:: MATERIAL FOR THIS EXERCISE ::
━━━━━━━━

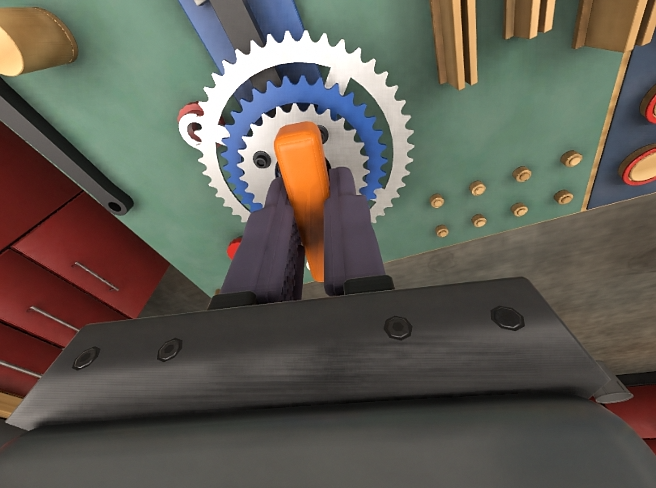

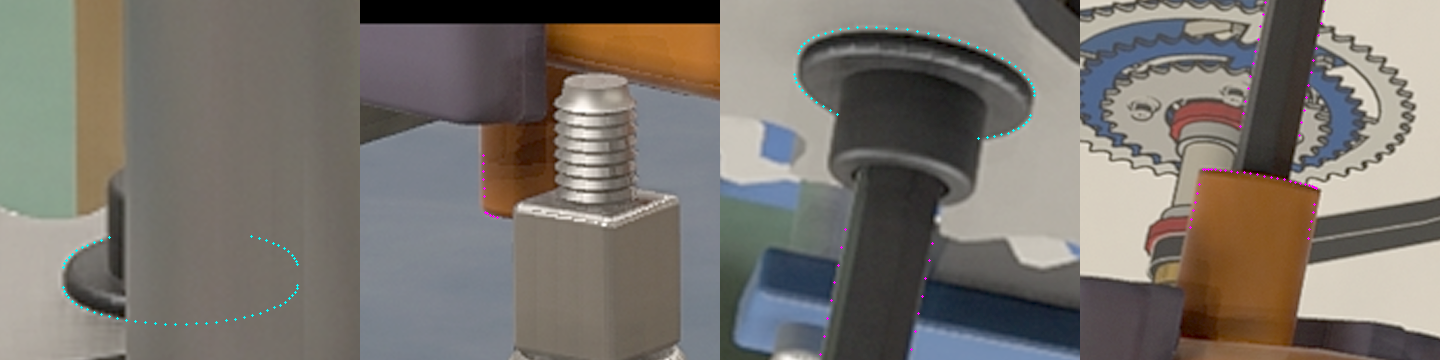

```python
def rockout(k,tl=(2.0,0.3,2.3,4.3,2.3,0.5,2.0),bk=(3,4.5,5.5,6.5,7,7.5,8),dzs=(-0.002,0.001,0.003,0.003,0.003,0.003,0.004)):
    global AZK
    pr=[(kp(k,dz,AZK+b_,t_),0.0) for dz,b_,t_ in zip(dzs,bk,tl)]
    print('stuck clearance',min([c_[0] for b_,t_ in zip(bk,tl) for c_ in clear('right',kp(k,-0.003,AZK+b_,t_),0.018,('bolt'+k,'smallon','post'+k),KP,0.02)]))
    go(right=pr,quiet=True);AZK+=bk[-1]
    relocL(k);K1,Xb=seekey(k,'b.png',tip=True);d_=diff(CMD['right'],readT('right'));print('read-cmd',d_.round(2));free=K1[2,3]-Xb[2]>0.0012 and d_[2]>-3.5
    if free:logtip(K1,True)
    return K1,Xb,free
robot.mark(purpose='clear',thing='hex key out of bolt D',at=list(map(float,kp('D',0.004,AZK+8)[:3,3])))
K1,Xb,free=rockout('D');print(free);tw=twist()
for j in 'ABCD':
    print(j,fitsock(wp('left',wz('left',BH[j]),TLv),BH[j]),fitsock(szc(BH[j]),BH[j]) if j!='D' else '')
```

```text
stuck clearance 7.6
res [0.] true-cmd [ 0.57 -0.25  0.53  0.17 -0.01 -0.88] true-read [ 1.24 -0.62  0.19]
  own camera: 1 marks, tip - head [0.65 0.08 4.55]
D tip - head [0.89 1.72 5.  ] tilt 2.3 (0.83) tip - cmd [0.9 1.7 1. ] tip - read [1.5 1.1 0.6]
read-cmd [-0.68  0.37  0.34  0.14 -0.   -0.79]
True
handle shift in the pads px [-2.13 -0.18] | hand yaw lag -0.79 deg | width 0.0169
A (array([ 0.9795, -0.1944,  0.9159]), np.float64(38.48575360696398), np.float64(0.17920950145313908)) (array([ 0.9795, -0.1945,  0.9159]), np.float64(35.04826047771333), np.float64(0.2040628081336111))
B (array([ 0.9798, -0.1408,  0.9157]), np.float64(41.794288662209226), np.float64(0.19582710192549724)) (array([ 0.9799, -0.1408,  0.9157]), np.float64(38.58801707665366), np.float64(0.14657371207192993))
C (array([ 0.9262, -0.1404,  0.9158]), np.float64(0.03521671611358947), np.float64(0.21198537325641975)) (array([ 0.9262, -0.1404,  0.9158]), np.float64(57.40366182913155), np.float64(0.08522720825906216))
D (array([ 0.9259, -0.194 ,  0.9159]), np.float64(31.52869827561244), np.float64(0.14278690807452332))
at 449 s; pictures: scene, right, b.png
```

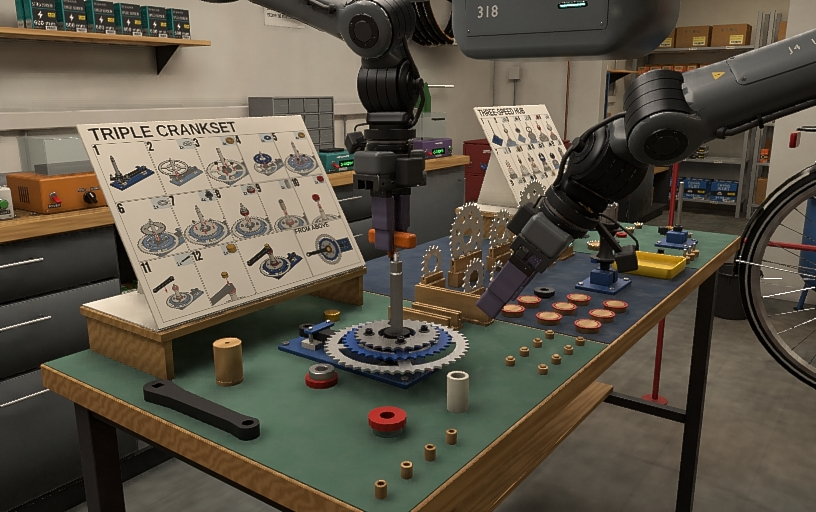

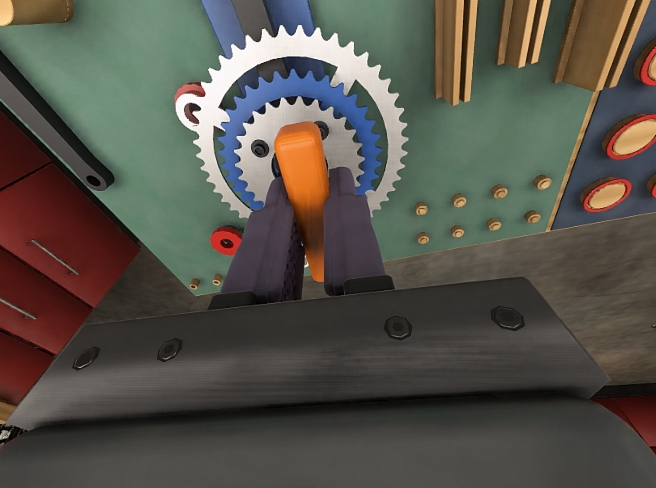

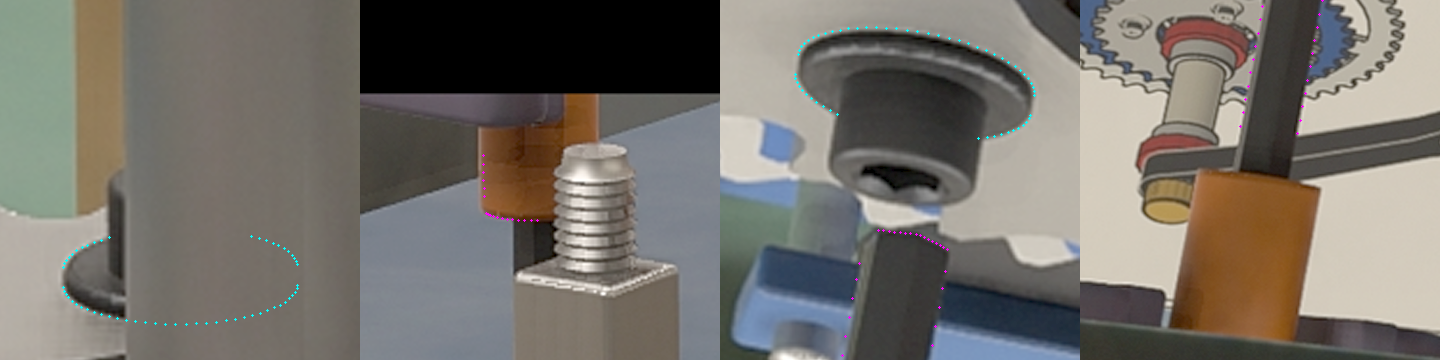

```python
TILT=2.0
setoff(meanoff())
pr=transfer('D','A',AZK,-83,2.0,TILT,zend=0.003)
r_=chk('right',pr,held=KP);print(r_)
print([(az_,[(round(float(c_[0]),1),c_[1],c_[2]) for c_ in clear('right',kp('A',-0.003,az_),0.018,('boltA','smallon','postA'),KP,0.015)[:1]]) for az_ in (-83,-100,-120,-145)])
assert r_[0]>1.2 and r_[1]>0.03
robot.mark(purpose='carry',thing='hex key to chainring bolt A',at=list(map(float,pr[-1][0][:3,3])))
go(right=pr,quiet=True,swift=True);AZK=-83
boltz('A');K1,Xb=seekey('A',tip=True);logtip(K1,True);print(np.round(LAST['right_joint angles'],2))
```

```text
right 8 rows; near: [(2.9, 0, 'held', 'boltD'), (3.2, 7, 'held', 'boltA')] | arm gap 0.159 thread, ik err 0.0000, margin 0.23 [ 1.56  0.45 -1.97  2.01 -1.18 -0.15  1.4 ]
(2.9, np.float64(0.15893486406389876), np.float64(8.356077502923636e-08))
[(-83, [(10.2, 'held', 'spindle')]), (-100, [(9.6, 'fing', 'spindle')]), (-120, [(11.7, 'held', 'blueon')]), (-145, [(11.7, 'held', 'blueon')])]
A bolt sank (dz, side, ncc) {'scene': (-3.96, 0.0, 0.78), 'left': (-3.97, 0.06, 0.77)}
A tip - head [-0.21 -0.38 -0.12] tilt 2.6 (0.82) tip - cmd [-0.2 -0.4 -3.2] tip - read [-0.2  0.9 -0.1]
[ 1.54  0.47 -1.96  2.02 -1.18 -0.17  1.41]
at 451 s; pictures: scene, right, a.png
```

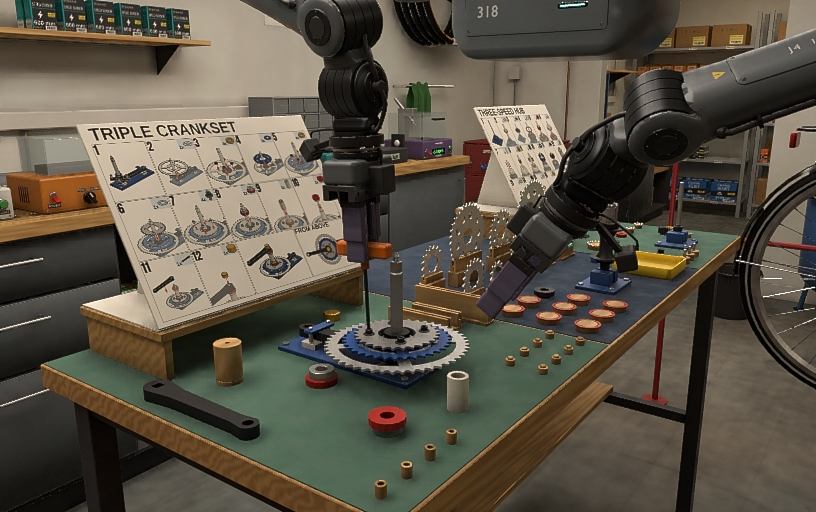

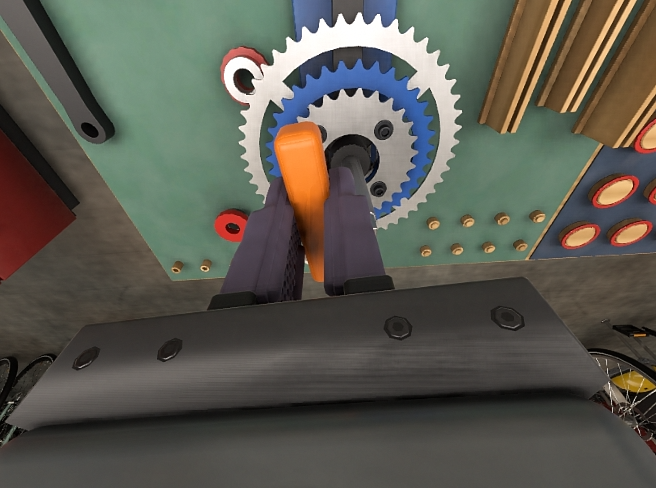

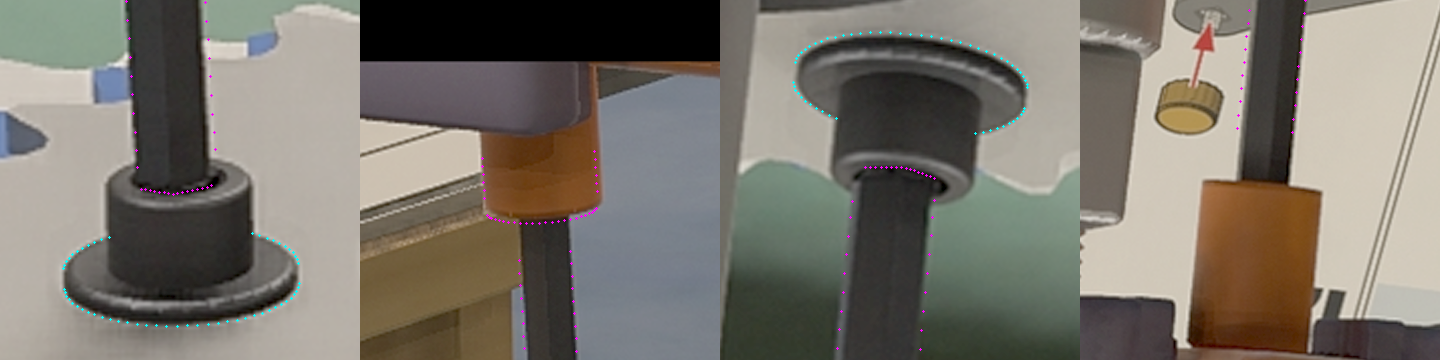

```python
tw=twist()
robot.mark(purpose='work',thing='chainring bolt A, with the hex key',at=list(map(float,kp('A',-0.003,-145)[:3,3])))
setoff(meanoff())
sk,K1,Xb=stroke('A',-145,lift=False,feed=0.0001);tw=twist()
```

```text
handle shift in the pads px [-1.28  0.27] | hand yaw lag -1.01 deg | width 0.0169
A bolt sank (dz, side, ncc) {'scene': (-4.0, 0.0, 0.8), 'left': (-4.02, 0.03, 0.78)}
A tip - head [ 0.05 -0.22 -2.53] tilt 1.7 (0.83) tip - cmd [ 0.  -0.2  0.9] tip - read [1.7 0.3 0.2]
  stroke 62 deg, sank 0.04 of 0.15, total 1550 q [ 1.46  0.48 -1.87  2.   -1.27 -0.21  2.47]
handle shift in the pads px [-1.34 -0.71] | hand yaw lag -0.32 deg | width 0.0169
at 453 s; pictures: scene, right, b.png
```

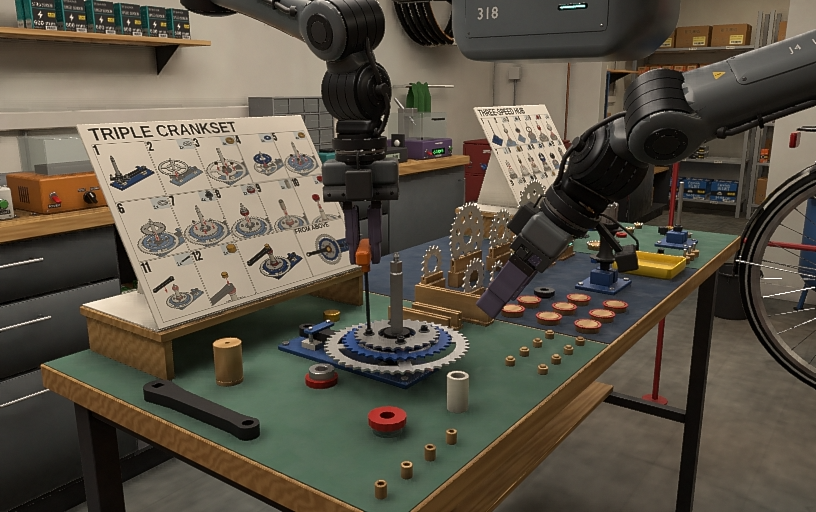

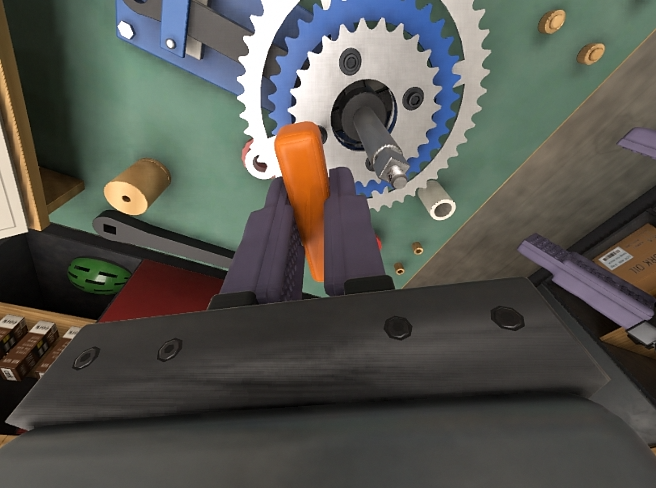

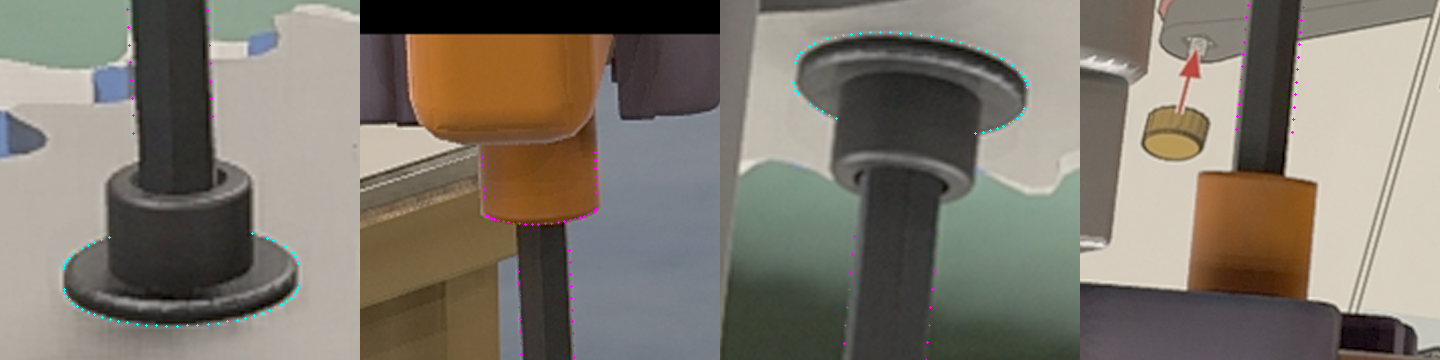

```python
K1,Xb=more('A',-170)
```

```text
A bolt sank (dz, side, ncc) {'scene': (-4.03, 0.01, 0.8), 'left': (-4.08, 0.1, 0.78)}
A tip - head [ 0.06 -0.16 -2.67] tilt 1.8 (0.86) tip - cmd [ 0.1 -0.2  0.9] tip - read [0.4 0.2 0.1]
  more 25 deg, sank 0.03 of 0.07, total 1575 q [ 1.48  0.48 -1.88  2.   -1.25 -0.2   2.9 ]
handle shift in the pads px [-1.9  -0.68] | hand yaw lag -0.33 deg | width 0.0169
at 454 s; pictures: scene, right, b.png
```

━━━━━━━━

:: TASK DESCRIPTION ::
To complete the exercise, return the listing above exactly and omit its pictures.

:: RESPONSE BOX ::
```python
def rockout(k,tl=(2.0,0.3,2.3,4.3,2.3,0.5,2.0),bk=(3,4.5,5.5,6.5,7,7.5,8),dzs=(-0.002,0.001,0.003,0.003,0.003,0.003,0.004)):
    global AZK
    pr=[(kp(k,dz,AZK+b_,t_),0.0) for dz,b_,t_ in zip(dzs,bk,tl)]
    print('stuck clearance',min([c_[0] for b_,t_ in zip(bk,tl) for c_ in clear('right',kp(k,-0.003,AZK+b_,t_),0.018,('bolt'+k,'smallon','post'+k),KP,0.02)]))
    go(right=pr,quiet=True);AZK+=bk[-1]
    relocL(k);K1,Xb=seekey(k,'b.png',tip=True);d_=diff(CMD['right'],readT('right'));print('read-cmd',d_.round(2));free=K1[2,3]-Xb[2]>0.0012 and d_[2]>-3.5
    if free:logtip(K1,True)
    return K1,Xb,free
robot.mark(purpose='clear',thing='hex key out of bolt D',at=list(map(float,kp('D',0.004,AZK+8)[:3,3])))
K1,Xb,free=rockout('D');print(free);tw=twist()
for j in 'ABCD':
    print(j,fitsock(wp('left',wz('left',BH[j]),TLv),BH[j]),fitsock(szc(BH[j]),BH[j]) if j!='D' else '')
```

```text
stuck clearance 7.6
res [0.] true-cmd [ 0.57 -0.25  0.53  0.17 -0.01 -0.88] true-read [ 1.24 -0.62  0.19]
  own camera: 1 marks, tip - head [0.65 0.08 4.55]
D tip - head [0.89 1.72 5.  ] tilt 2.3 (0.83) tip - cmd [0.9 1.7 1. ] tip - read [1.5 1.1 0.6]
read-cmd [-0.68  0.37  0.34  0.14 -0.   -0.79]
True
handle shift in the pads px [-2.13 -0.18] | hand yaw lag -0.79 deg | width 0.0169
A (array([ 0.9795, -0.1944,  0.9159]), np.float64(38.48575360696398), np.float64(0.17920950145313908)) (array([ 0.9795, -0.1945,  0.9159]), np.float64(35.04826047771333), np.float64(0.2040628081336111))
B (array([ 0.9798, -0.1408,  0.9157]), np.float64(41.794288662209226), np.float64(0.19582710192549724)) (array([ 0.9799, -0.1408,  0.9157]), np.float64(38.58801707665366), np.float64(0.14657371207192993))
C (array([ 0.9262, -0.1404,  0.9158]), np.float64(0.03521671611358947), np.float64(0.21198537325641975)) (array([ 0.9262, -0.1404,  0.9158]), np.float64(57.40366182913155), np.float64(0.08522720825906216))
D (array([ 0.9259, -0.194 ,  0.9159]), np.float64(31.52869827561244), np.float64(0.14278690807452332))
at 449 s; pictures: scene, right, b.png
```




```python
TILT=2.0
setoff(meanoff())
pr=transfer('D','A',AZK,-83,2.0,TILT,zend=0.003)
r_=chk('right',pr,held=KP);print(r_)
print([(az_,[(round(float(c_[0]),1),c_[1],c_[2]) for c_ in clear('right',kp('A',-0.003,az_),0.018,('boltA','smallon','postA'),KP,0.015)[:1]]) for az_ in (-83,-100,-120,-145)])
assert r_[0]>1.2 and r_[1]>0.03
robot.mark(purpose='carry',thing='hex key to chainring bolt A',at=list(map(float,pr[-1][0][:3,3])))
go(right=pr,quiet=True,swift=True);AZK=-83
boltz('A');K1,Xb=seekey('A',tip=True);logtip(K1,True);print(np.round(LAST['right_joint angles'],2))
```

```text
right 8 rows; near: [(2.9, 0, 'held', 'boltD'), (3.2, 7, 'held', 'boltA')] | arm gap 0.159 thread, ik err 0.0000, margin 0.23 [ 1.56  0.45 -1.97  2.01 -1.18 -0.15  1.4 ]
(2.9, np.float64(0.15893486406389876), np.float64(8.356077502923636e-08))
[(-83, [(10.2, 'held', 'spindle')]), (-100, [(9.6, 'fing', 'spindle')]), (-120, [(11.7, 'held', 'blueon')]), (-145, [(11.7, 'held', 'blueon')])]
A bolt sank (dz, side, ncc) {'scene': (-3.96, 0.0, 0.78), 'left': (-3.97, 0.06, 0.77)}
A tip - head [-0.21 -0.38 -0.12] tilt 2.6 (0.82) tip - cmd [-0.2 -0.4 -3.2] tip - read [-0.2  0.9 -0.1]
[ 1.54  0.47 -1.96  2.02 -1.18 -0.17  1.41]
at 451 s; pictures: scene, right, a.png
```




```python
tw=twist()
robot.mark(purpose='work',thing='chainring bolt A, with the hex key',at=list(map(float,kp('A',-0.003,-145)[:3,3])))
setoff(meanoff())
sk,K1,Xb=stroke('A',-145,lift=False,feed=0.0001);tw=twist()
```

```text
handle shift in the pads px [-1.28  0.27] | hand yaw lag -1.01 deg | width 0.0169
A bolt sank (dz, side, ncc) {'scene': (-4.0, 0.0, 0.8), 'left': (-4.02, 0.03, 0.78)}
A tip - head [ 0.05 -0.22 -2.53] tilt 1.7 (0.83) tip - cmd [ 0.  -0.2  0.9] tip - read [1.7 0.3 0.2]
  stroke 62 deg, sank 0.04 of 0.15, total 1550 q [ 1.46  0.48 -1.87  2.   -1.27 -0.21  2.47]
handle shift in the pads px [-1.34 -0.71] | hand yaw lag -0.32 deg | width 0.0169
at 453 s; pictures: scene, right, b.png
```




```python
K1,Xb=more('A',-170)
```

```text
A bolt sank (dz, side, ncc) {'scene': (-4.03, 0.01, 0.8), 'left': (-4.08, 0.1, 0.78)}
A tip - head [ 0.06 -0.16 -2.67] tilt 1.8 (0.86) tip - cmd [ 0.1 -0.2  0.9] tip - read [0.4 0.2 0.1]
  more 25 deg, sank 0.03 of 0.07, total 1575 q [ 1.48  0.48 -1.88  2.   -1.25 -0.2   2.9 ]
handle shift in the pads px [-1.9  -0.68] | hand yaw lag -0.33 deg | width 0.0169
at 454 s; pictures: scene, right, b.png
```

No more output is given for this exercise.